1. Die für die dienstliche Beurteilung von Beamten entwickelten Grundsätze sind hinsichtlich ihres Inhalts und des bei ihrer Erstellung zu beachtenden Verfahrens sinngemäß auch auf Angestellte des öffentlichen Dienstes anwendbar. (Anschluss an BAG v. 24.1.2007, 4 AZR 629/06).

2. Es liegt nicht in der Kompetenz des Gerichts, die von einem Arbeitgeber des öffentlichen Dienstes im Rahmen einer dienstlichen Beurteilung vorgenommenen Bewertungen durch eine eigene Bewertung zu ersetzen. Dies gilt für Teilbewertungen/Teilnoten ebenso wie für die Schlussbewertung oder Endnote.

3. Rechtsschutzziel einer Klage gegen eine dienstliche Beurteilung kann daher grundsätzlich nur die Verurteilung des Arbeitgebers zur Neuvornahme der Beurteilung sein.

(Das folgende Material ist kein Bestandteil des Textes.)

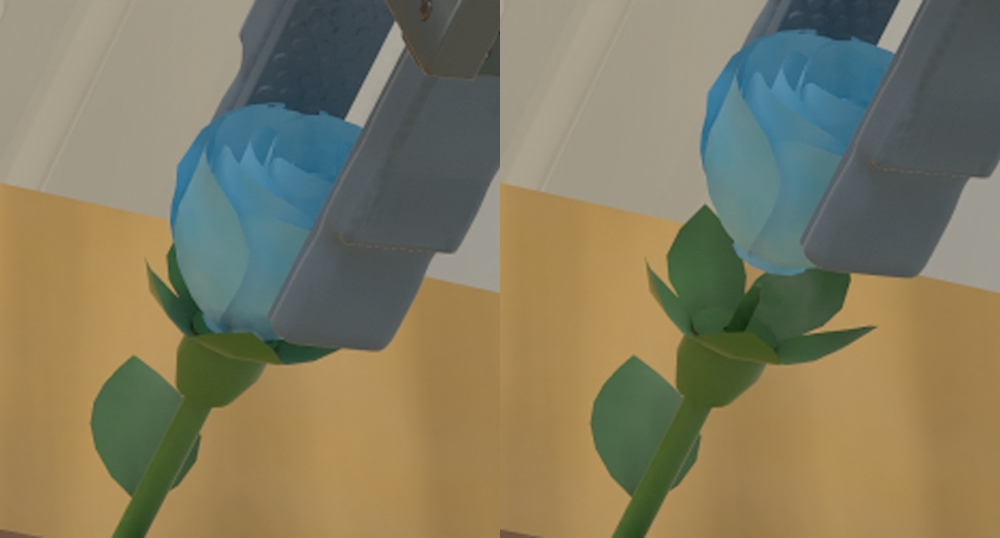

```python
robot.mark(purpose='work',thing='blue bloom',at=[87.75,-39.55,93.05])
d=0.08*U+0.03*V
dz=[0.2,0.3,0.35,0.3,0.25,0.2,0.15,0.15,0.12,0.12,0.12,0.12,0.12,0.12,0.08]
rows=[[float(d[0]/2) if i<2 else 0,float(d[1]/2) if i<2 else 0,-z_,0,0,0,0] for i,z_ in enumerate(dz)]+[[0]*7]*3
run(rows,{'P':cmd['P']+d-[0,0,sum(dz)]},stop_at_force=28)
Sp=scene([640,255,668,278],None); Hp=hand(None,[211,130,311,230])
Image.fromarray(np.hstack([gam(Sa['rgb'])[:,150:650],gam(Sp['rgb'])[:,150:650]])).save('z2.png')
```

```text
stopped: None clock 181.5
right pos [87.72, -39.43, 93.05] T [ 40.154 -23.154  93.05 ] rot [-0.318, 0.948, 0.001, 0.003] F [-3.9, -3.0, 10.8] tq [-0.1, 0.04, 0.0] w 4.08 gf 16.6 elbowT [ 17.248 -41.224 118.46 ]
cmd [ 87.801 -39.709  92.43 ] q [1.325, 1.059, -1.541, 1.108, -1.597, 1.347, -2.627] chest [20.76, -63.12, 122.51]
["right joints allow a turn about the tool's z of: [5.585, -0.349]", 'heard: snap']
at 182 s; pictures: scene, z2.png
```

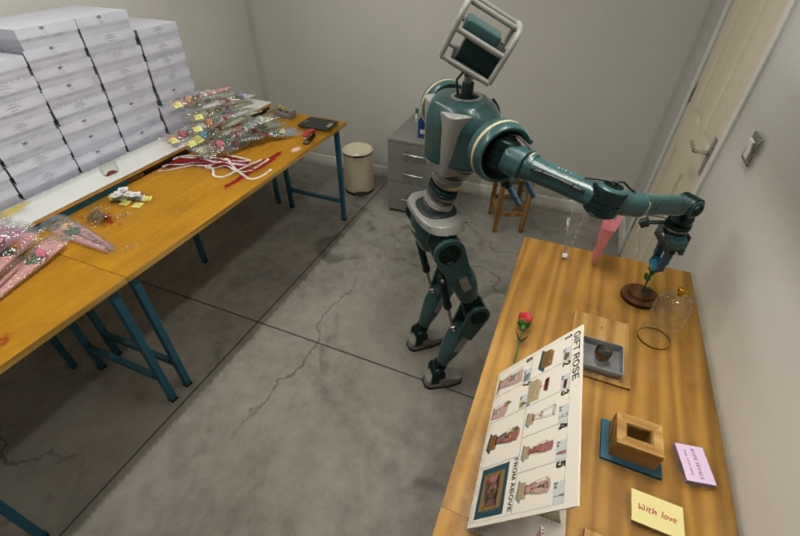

4. Anders als ein (Zwischen-) Zeugnis dient eine dienstliche Beurteilung im öffentlichen Dienst nicht der Außendarstellung, sondern lediglich dem internen Verwaltungsgebrauch zur Feststellung der Verwendungsmöglichkeiten des Angestellten einschließlich einer sachlich und rechtlich richtigen Auslese bei Beförderungsentscheidungen und ggf. zur Bemessung leistungsbezogener Entgelte.

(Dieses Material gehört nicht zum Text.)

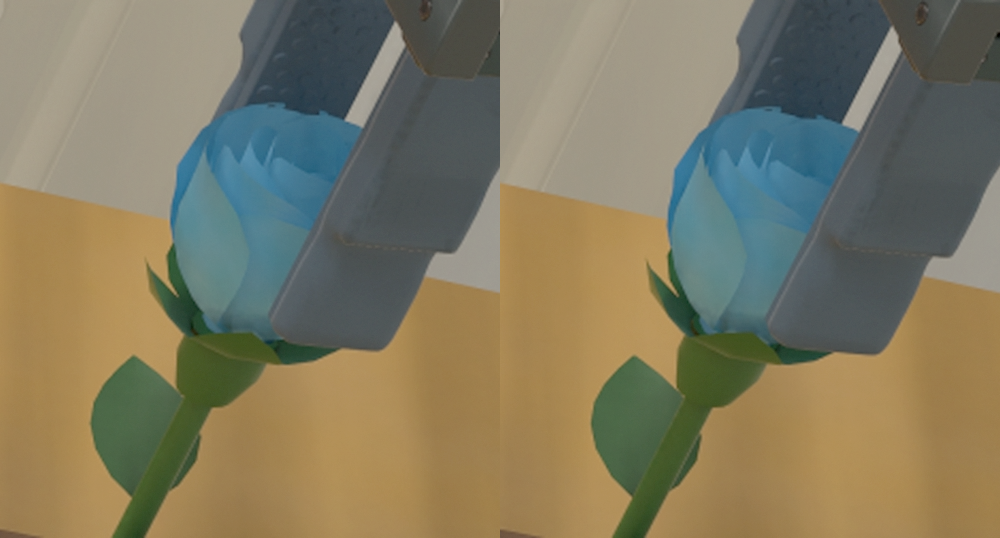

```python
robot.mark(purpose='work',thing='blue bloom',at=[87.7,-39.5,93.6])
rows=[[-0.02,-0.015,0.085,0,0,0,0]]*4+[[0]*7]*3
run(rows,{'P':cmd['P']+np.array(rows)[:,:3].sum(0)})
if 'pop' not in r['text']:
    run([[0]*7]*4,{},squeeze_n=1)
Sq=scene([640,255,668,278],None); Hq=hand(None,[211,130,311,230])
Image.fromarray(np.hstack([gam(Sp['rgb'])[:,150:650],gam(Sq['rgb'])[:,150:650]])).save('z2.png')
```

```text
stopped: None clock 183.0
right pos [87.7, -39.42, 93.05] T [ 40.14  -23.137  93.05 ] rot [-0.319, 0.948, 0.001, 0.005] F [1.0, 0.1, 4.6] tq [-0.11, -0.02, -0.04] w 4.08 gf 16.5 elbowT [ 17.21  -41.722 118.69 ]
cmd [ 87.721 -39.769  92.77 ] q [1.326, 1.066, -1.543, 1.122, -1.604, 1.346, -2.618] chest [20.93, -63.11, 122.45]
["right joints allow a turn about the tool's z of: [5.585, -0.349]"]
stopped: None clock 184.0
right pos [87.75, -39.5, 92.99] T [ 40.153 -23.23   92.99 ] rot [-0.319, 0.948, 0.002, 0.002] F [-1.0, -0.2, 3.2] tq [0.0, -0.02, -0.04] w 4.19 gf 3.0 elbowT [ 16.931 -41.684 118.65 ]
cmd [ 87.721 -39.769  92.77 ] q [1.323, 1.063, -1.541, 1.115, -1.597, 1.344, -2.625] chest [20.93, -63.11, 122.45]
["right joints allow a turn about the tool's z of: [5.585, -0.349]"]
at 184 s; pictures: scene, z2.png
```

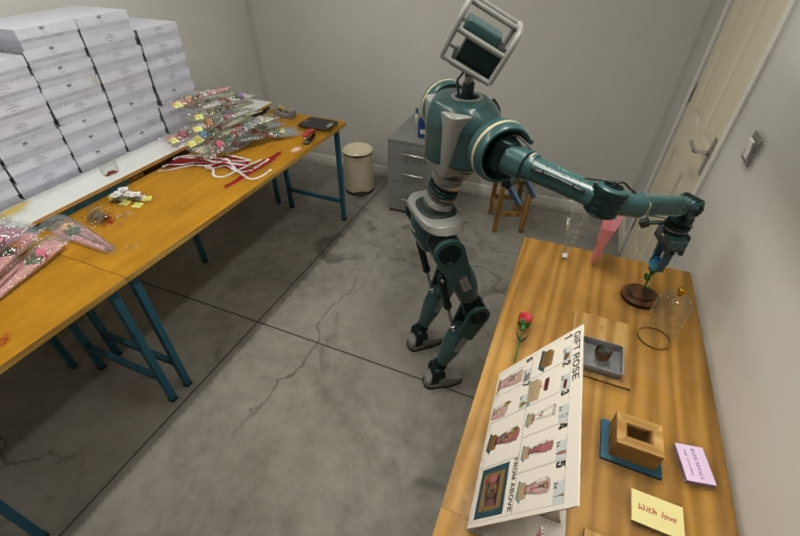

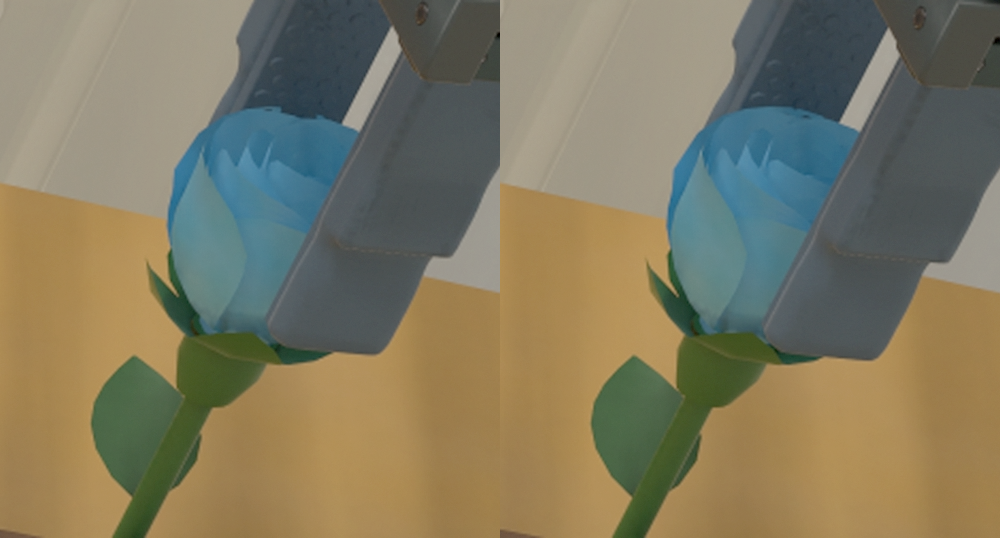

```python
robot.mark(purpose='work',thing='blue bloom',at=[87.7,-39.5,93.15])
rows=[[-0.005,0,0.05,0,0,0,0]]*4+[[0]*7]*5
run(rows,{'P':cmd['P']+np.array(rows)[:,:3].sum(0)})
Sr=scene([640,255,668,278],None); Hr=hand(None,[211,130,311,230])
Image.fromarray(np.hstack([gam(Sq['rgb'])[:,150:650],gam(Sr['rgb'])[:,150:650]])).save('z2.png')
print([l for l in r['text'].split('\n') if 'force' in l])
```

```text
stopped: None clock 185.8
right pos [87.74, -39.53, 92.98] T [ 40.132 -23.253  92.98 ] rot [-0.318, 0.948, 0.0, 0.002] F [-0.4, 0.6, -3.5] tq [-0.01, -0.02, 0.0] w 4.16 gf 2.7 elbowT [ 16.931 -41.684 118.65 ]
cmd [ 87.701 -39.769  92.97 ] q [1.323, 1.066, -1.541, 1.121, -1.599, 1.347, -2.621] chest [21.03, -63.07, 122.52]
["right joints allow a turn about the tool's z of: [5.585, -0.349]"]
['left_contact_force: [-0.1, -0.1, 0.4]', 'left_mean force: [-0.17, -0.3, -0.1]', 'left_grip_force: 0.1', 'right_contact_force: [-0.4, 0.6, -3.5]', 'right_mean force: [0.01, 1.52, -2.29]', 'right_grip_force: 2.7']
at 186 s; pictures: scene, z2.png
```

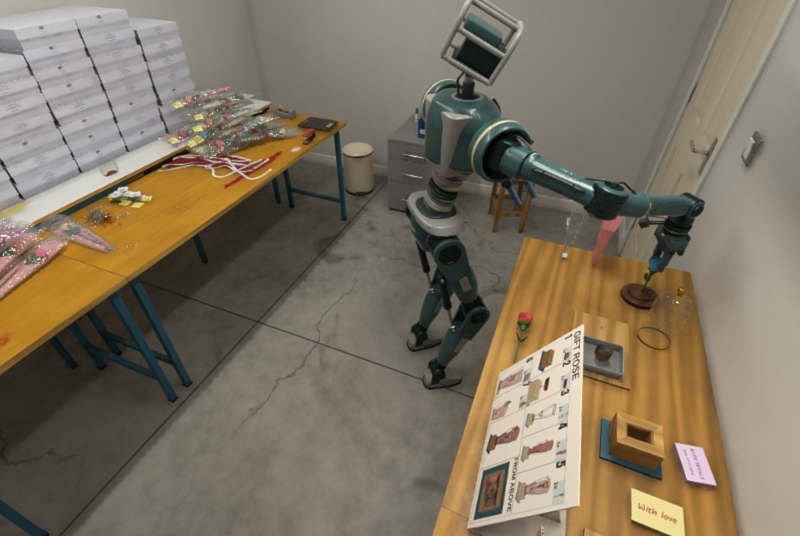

5. Während sich ein (Zwischen-) Zeugnis auf die gesamte Dauer des Arbeitsverhältnisses bis zur Erteilung des (Zwischen-) Zeugnis erstreckt, hat die dienstliche Beurteilung nur den konkreten Beurteilungszeitraum zum Gegenstand.

 
Tenor:

Die Berufung der Klägerin gegen das Urteil des Arbeitsgerichts Köln vom 24.08.2006 in Sachen

22 Ca 2999/06 wird einschließlich des in der Berufungsinstanz gestellten äußersten Hilfsantrags kostenpflichtig zurückgewiesen.

Die Revision wird nicht zugelassen.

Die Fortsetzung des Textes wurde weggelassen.